Phasen der romantischen Liebe

Phase 1: Anziehung Diese erste Phase der Liebe ist die anfängliche körperliche Anziehung zu der Person, die du gerade kennengelernt hast. Es ist eine Zeit intensiven Feuers und Leidenschafts. Emotional bedeutet diese Phase auch, dass man sehr mit der Person beschäftigt ist und viel an sie denkt, während der Geist sonst unbeschäftigt ist. Dies ist die Zeit des „Verliebens“. Abgesehen von allen intensiven Gefühlen ist diese Phase der Verliebtheit auch dadurch gekennzeichnet, dass man einige negative Eigenschaften des potenziellen Partners zugunsten seiner verlockenderen Seiten übersieht. Phase 2: Verpflichtung In dieser Phase beginnst du, einen Partner auf sein langfristiges Partnerschaftspotenzial zu bewerten. Du kannst sogar zu formellen Verpflichtungen wie zusammenziehen, Verlobung, Heirat oder Kinderkriegen übergehen. Diese Phase ist aufregend, aber auch herausfordernd. Du beginnst vielleicht, die Fehler des anderen zu bemerken oder hast Bedenken hinsichtlich der langfristigen Tragfähigkeit der Beziehung. Trotzdem ist die Hoffnung meist noch für eine Weile spürbar. Phase 3: Ernüchterung Ernüchterung ist der Moment, in dem sich eine Beziehung verändert. In dieser Phase fühlt sich die Beziehung belastender an, da du die Fehler des anderen zunehmend wahrnimmst, obwohl ihr euch immer mehr verpflichtet habt. Du könntest Zweifel haben, ob du die richtige Entscheidung getroffen hast.
Der Schlüssel liegt darin, zu erkennen, ob deine Bedenken „normale“ Beziehungsängste sind oder echte Anzeichen von Unvereinbarkeit.
Diese Zeit ist beunruhigend, und viele Menschen in Beziehungen kämpfen mit diesen Frustrationen allein; viele fürchten, offen mit Freunden oder Familie zu sprechen, aus Angst, als gescheitert dazustehen. Manche halten ihre Bedenken für unbegründet und verdrängen sie lange, während andere beim ersten Anzeichen von Problemen flüchten. Diese Phase ist auch ganz normal! Viele Paare stehen vor der Wahl, zusammenzubleiben und sich einzurichten, die Beziehung zu beenden oder Lösungen zu finden und voranzukommen.
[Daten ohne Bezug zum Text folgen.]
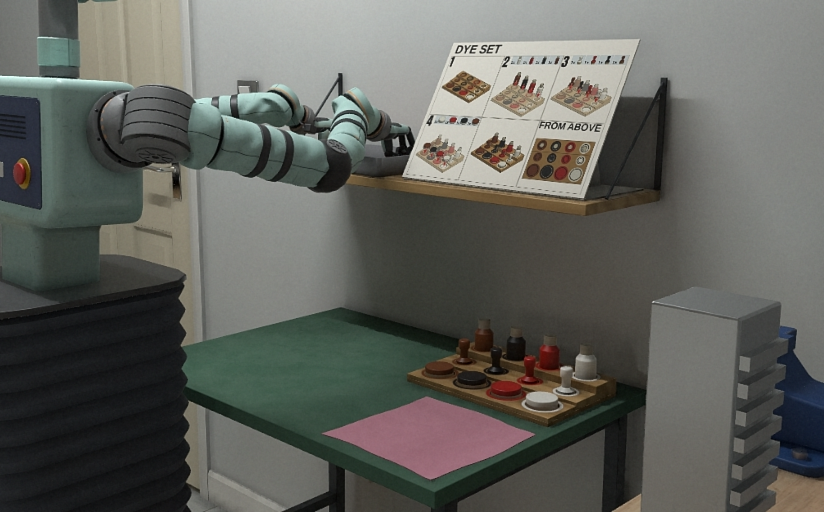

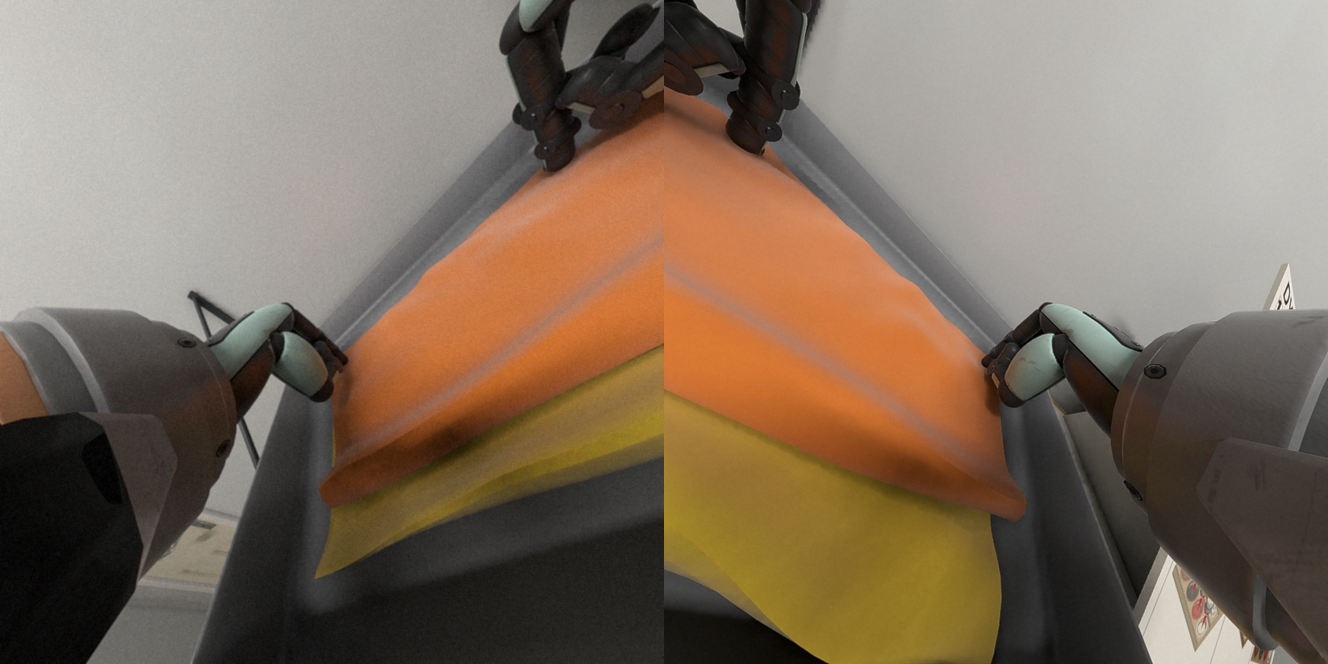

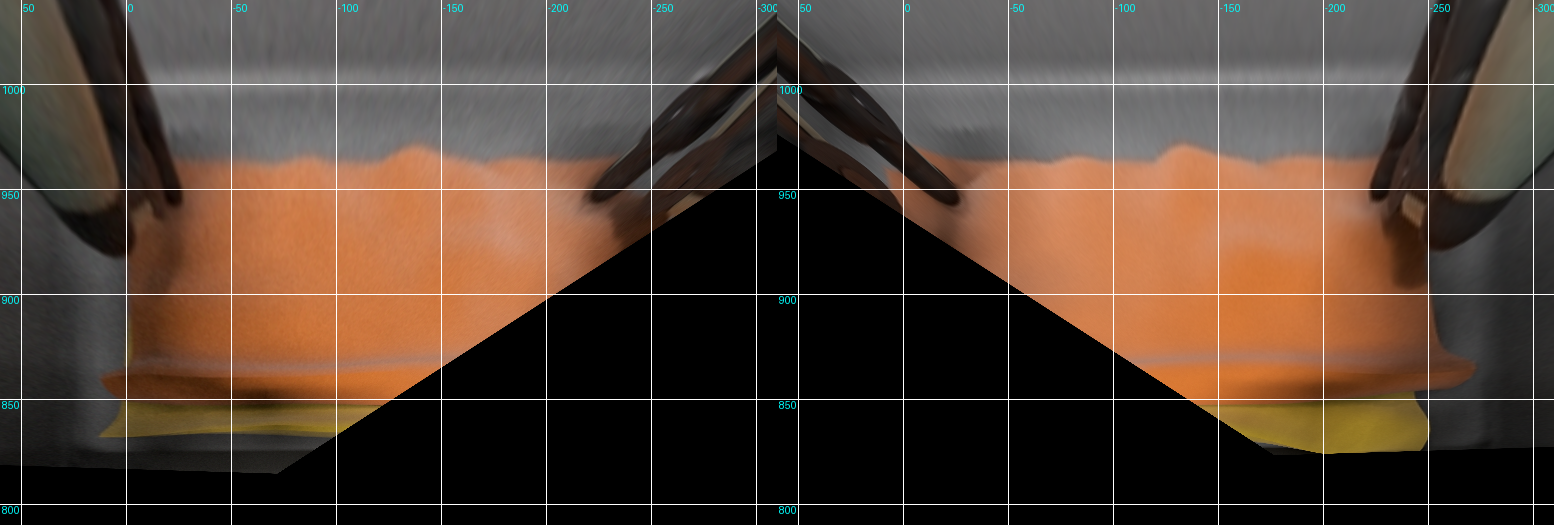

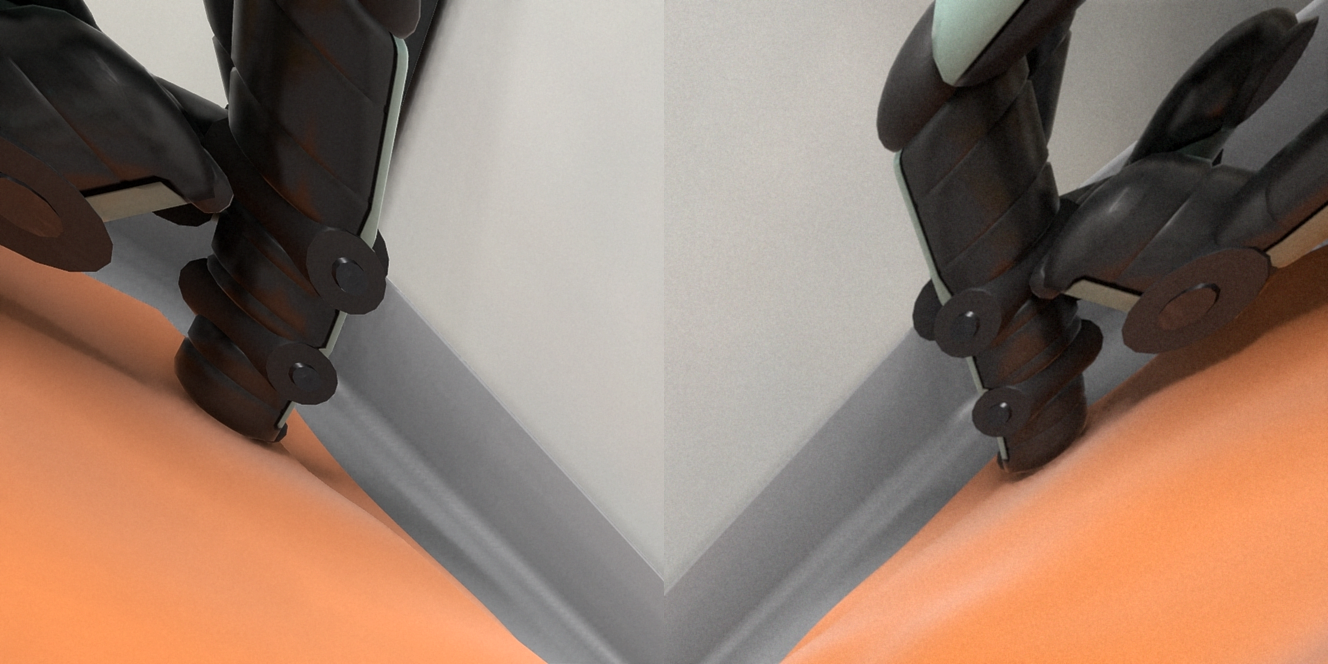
Phase 4: Tiefe Liebe Wenn du und dein Partner eure Bedenken während der Ernüchterungsphase bearbeiten (was unabhängig oder mit einem Moderator, wie einem Paartherapeuten, geschehen kann), erreicht ihr das, was als tiefe, kameradschaftliche Liebe bezeichnet wird. Anders als die feurige Verliebtheit der Anfangsphase ist diese Zeit von einer beständigen Verbundenheit geprägt. Partner in dieser Phase arbeiten meist sehr gut zusammen und gehen respektvoll und bewundernd mit den Herausforderungen des Lebens um. Diese Phase ist oft von gegenseitiger Akzeptanz und einem insgesamt stabileren Gefühl in der Beziehung geprägt.

Wie eine Phase die Entscheidung fürs Zusammenbleiben beeinflusst

Deine Beziehungsphase färbt deine Sicht darauf, ob die Beziehung es wert ist, gehalten zu werden. Paare in der Phase der tiefen Liebe trennen sich viel seltener als solche in der Ernüchterungs- oder Anziehungsphase, in denen Vertrauen und Stabilität noch nicht etabliert sind.
Gleichgültigkeit zeigt dir, dass eine Beziehung dringend neu bewertet werden muss.
Im Gegensatz dazu ist es viel leichter, sich in den frühen Phasen aus einer Beziehung zurückzuziehen. Während das anfängliche Feuer aufregend und intensiv ist, ist es ohne gemeinsame Erfahrungen schwer, Interesse und Engagement aufrechtzuerhalten. Es ist sehr schwierig, eine langfristige Kompatibilität einzuschätzen, ohne die Gedanken, Werte und Interessen des anderen kennenzulernen. Der Schlüssel liegt darin, zu erkennen, ob deine Bedenken „normale“ Beziehungsängste sind oder Anzeichen von Unvereinbarkeit, die nicht ignoriert werden sollten.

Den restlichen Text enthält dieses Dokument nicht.